August/September - 116 Teile

Beim letzten Mal fiel meine Ausbeute doch etwas spärlich aus, was ich jedoch in den letzten beiden Monaten ausgleichen konnte. Kurz und gut, der jetzige Stand beträgt 337 Teile und dies wiederum bedeutet, dass sich der Endspurt doch weniger anstrengend als befürchtet präsentiert. Schwierig waren die Entscheidungen, was gehen sollte und was bleiben darf, nicht wirklich. Wo eine Wille und so. Im Grunde wird mir von Mal zu Mal bewusster, wie sehr Scheuklappen und eine gewisse Faulheit mich vor diesem Projekt davon abgehalten haben, endlich aktiv(er) zu werden und konkrete sowie konsequente Entscheidungen zu treffen.
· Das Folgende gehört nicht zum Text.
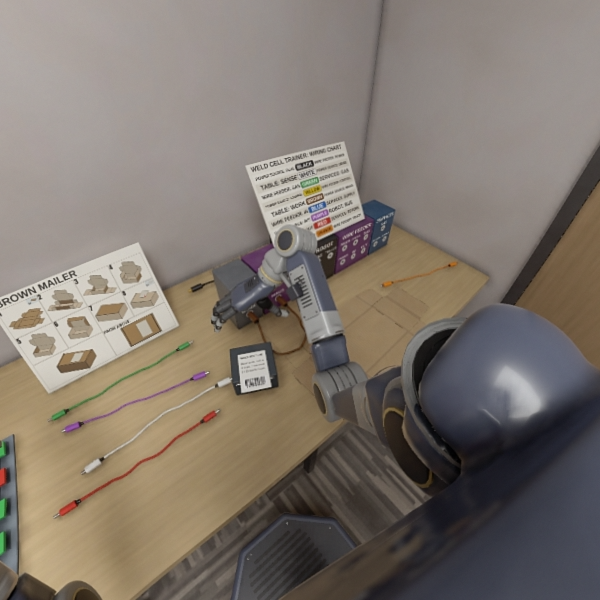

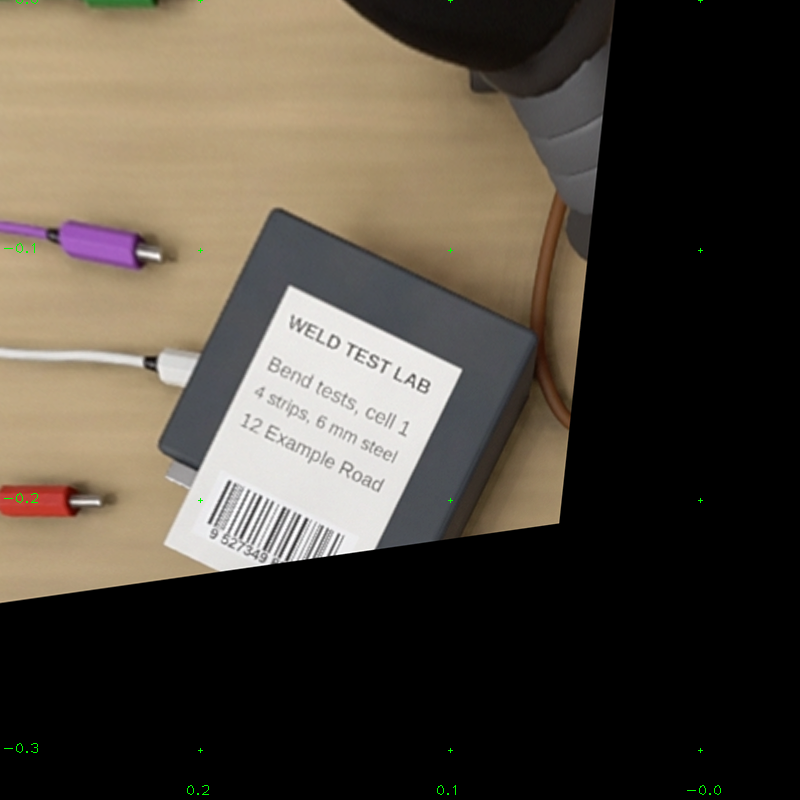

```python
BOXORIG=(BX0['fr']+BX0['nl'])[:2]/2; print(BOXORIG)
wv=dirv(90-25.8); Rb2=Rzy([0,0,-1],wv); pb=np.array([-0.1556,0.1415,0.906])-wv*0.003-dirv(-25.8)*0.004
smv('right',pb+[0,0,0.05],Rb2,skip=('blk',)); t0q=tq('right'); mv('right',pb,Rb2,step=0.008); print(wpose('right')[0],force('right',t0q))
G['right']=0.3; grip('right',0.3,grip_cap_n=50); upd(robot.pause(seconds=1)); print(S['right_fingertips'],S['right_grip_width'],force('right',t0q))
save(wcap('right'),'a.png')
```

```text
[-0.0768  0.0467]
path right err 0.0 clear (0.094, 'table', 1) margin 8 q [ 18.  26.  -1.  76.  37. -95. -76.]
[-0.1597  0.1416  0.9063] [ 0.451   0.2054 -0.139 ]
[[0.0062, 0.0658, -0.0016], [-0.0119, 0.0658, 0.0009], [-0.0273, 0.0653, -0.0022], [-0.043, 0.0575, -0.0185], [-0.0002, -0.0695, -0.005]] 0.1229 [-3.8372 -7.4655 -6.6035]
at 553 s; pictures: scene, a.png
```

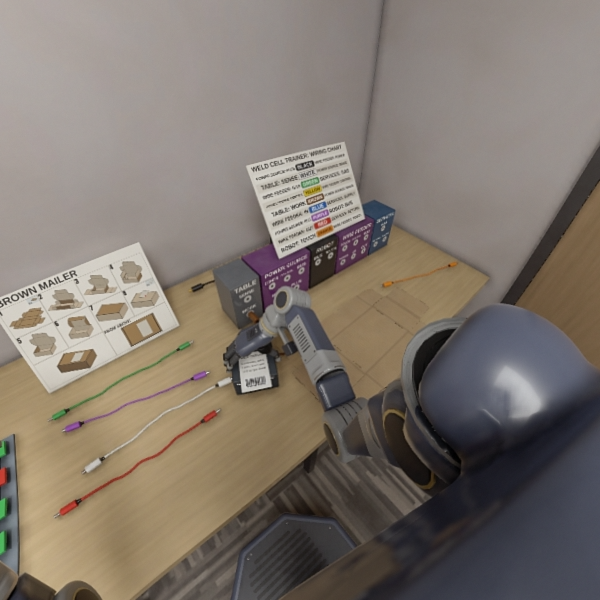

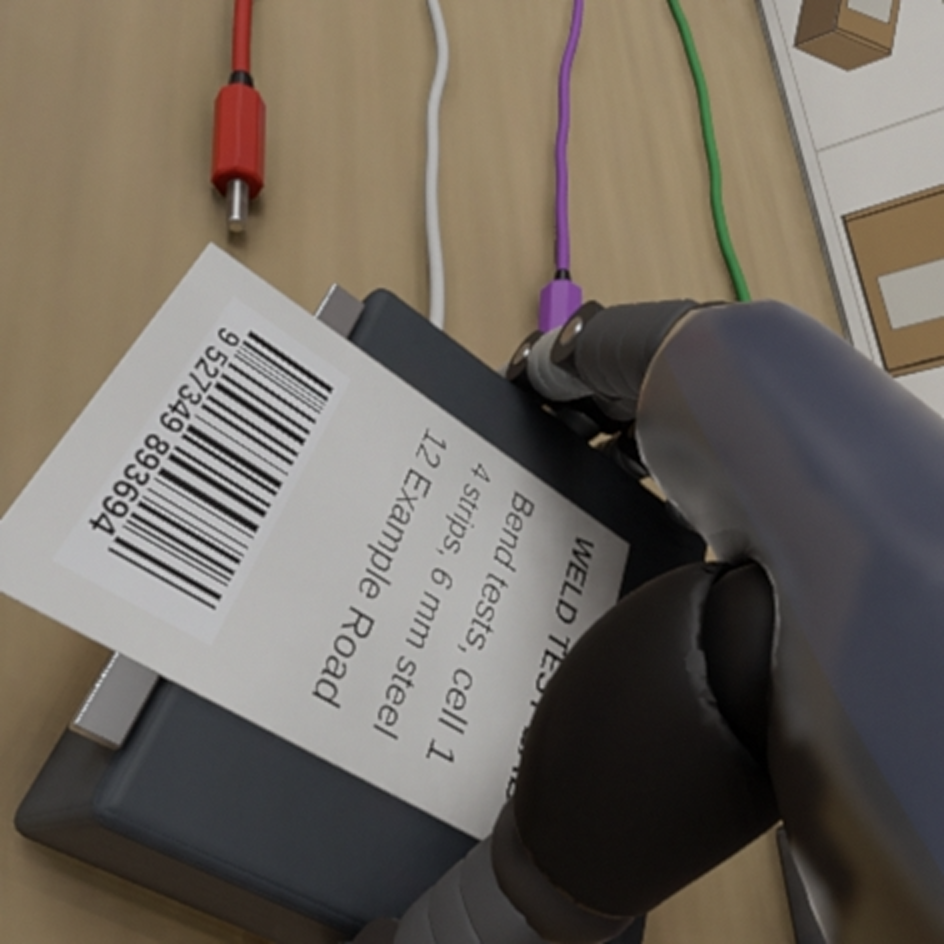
Hätte ich noch mehr ausmisten können? So erstaunlich das in Anbetracht der obigen Liste klingen mag, lautet die Antwort darauf ja. Es gibt noch zwei vollgestopfte Fächer in einem Küchenschrank, denen ich mich aus zeitlichen Gründen noch nicht widmen konnte, plus ein paar Schachteln mit alten Gerätschaften, die im Keller zwischengelagert sind. Was habe ich mit dem ganzen Zeug getan? Das aussortierte Küchenzeug wurde entsorgt, während der Lesestoff allesamt in einem der örtlichen offenen Bücherschränke deponiert wurde.

Wie ist es um dein Kücheninventar bestellt? Besitzt du ebenfalls einen blinden Fleck, was angeschlagene Teller oder kaputte Töpfe betrifft?